The Saint laughed under his breath.

"This about it! They're here—Pat, Rudolf, Marcovitch—the whole all-star cast of unparagoned palukas! And the crown jewels are with them somewhere—I'll bet you a million dollars. Marcovitch would never dare to let them out of his sight. The whole bag of tricks, Monty, packed up and sealed for delivery in that futurist abomination of a Polizeiamt! Just as if we'd fetched 'em together on purpose for the reunion. And only a skeleton staff inside. Every able-bodied man they can lay their hands on is out in the wide county chasing our trail through the cowslips. And here we are as well—wearing out our sterns on this goddam field of bricks while the ungodly are collected for us twenty feet away. We've got 'em cold!"

Monty stared at him.

"What's your idea?" he articulated slowly; and the Saint answered with five syllables that leapt back at him like bullets.

"Go in and get "em!"

A couple of working girls went past them, giggling over the cryptic gossip that working girls giggle over in every country in the world; and Monty Hayward looked into the twinkling icicles of the Saint's eyes, and knew what he would find there before he looked. The Saint meant every crackling consonant of it. Monty had the dubious consolation of knowing that his diagnosis was a bull's-eye. The Saint was as mad as a hatter's March hare. But it was not the red, homicidal ferocity of a moment ago—it was the madness of the bridge in Innsbruck and the ride into Treuchtlingen, a thing against which Monty couldn't argue any more.

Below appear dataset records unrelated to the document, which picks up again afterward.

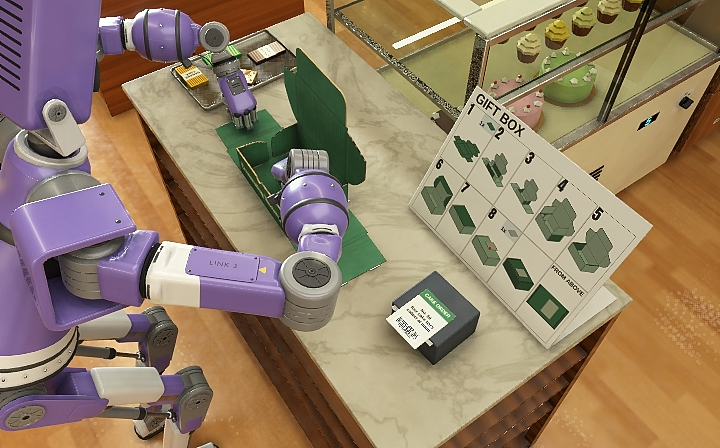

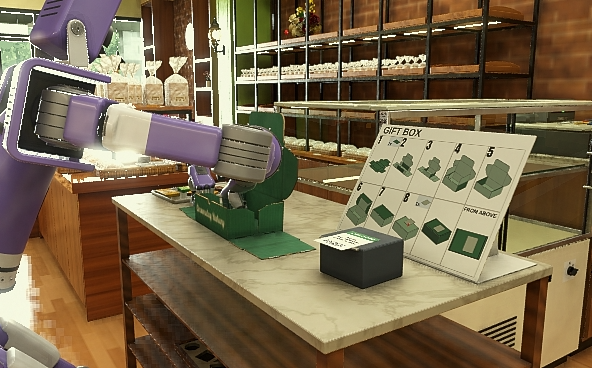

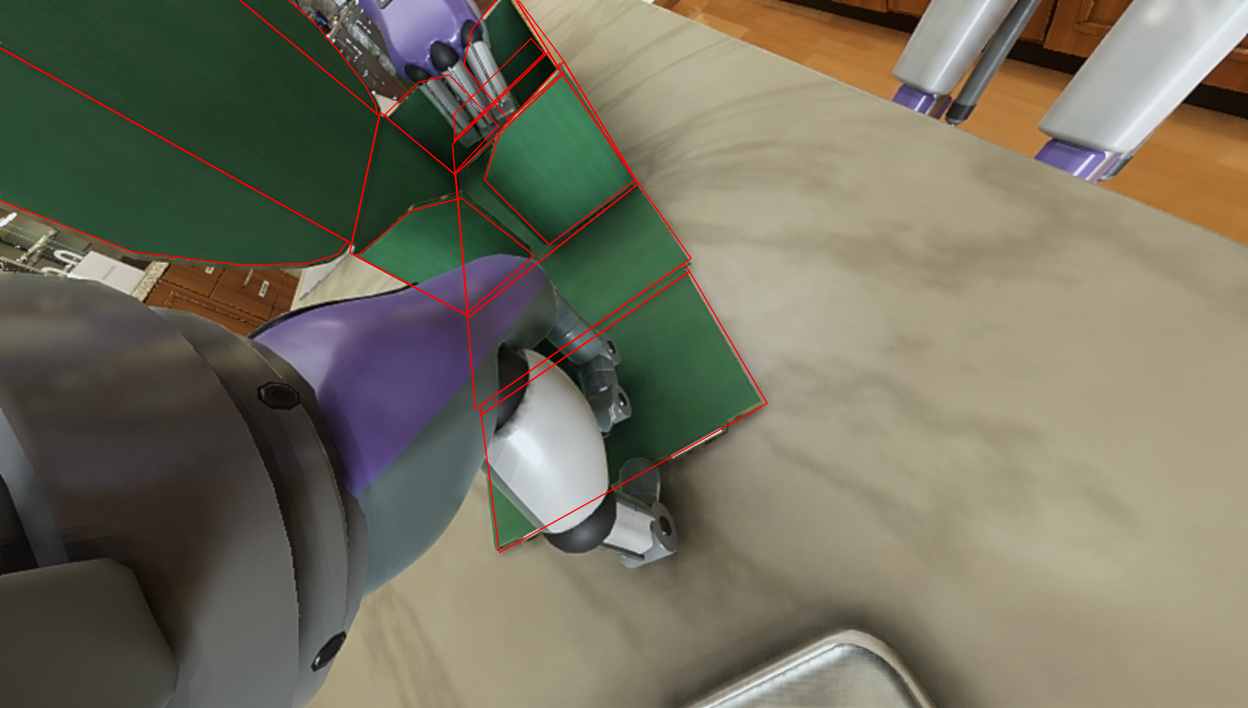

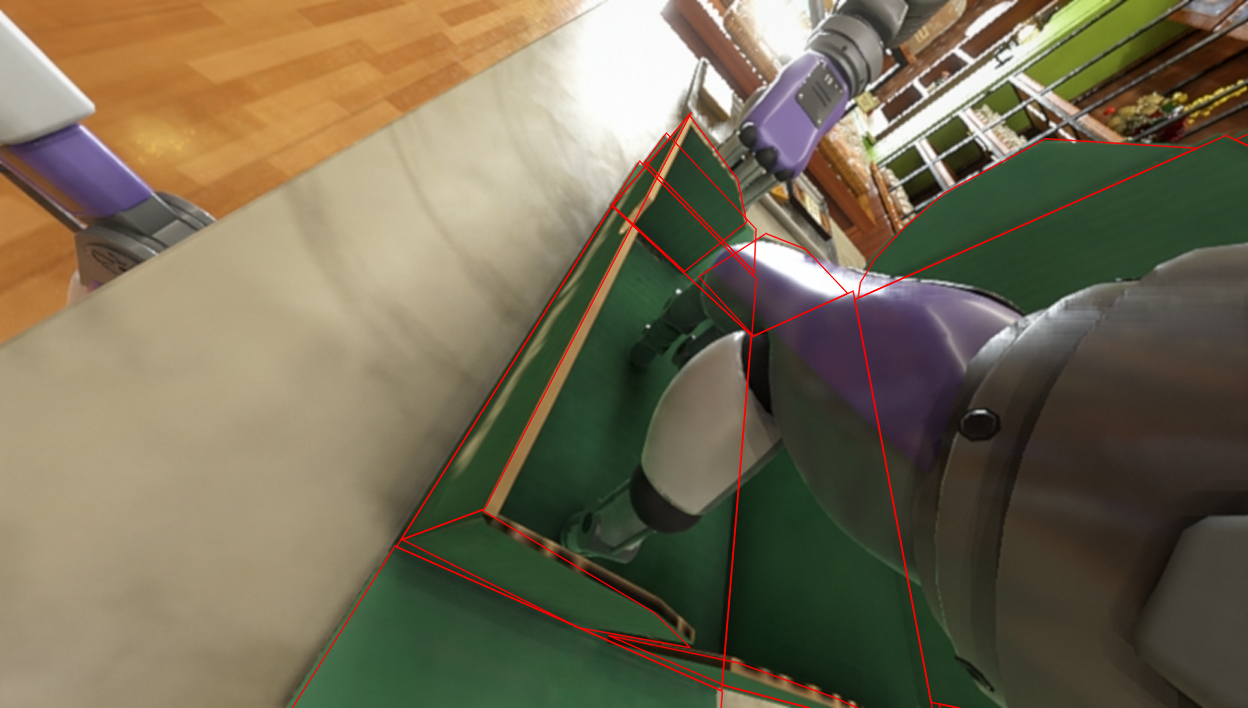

"I'll go with you," he said.

It never occurred to him to question why he said it. Hell!— he was damned anyway. Why worry? There was still a good scrap waiting, and retribution would follow soon enough. He hadn't discovered his new self such a short while ago only to throw it away unused.

He heard the quick rippling voice of the tempter in his ear. Simon was leaning over towards him, scraping a chisel about somewhere among the pipes.

"It's the only thing we can do, Monty. We'll never get a chance like this again. And it's got to be done right now, while they're all busy. Death or glory, Mont!"

"Lead on, son and brother."

The Saint grinned.

He inspected the road sideways under his arm. The chauffeur was patrolling comatosely up and down the road beside the cream-coloured Rolls, with the mystic neutrality of chauffeurs; but Simon recognized him as the man whose nose he had been privileged to pull a few hours before.

"We shall have to remove the grease ball," he said. "I may want his car. And you'll have to remove him, Monty, because he knows me."

He gave further instructions.

And thereupon a number of remarkable experiences began to enliven the daily round of Herr Bruno Pelz, chauffeur extraordinary to His Indescribable Pulchritude the Crown Prince Rudolf.

They initiated themselves harmlessly enough with the decep­tively commonplace incident of an overalled workman lever­ing himself out of the hole in the road where he had been en­gaged in his own abstruse travail, and walking across to­wards him. They continued in the same deceptively common­place manner with the workman approaching Herr Pelz and politely requesting the loan of a match for his cigarette. And they went on with Herr Pelz providing the required light; which was also a very commonplace event in itself, for Herr Pelz was not yet submerged in such abysses of indiscriminate churlishness as to revolt against the custom of a country where fire is as free as air. But at that point in Herr Pelz's history the ordinariness of the affair ended for ever.

He struck a match and held it to the workman's cigarette, glancing at him casually as he did so. And that casual glance  gave him the shock of his life.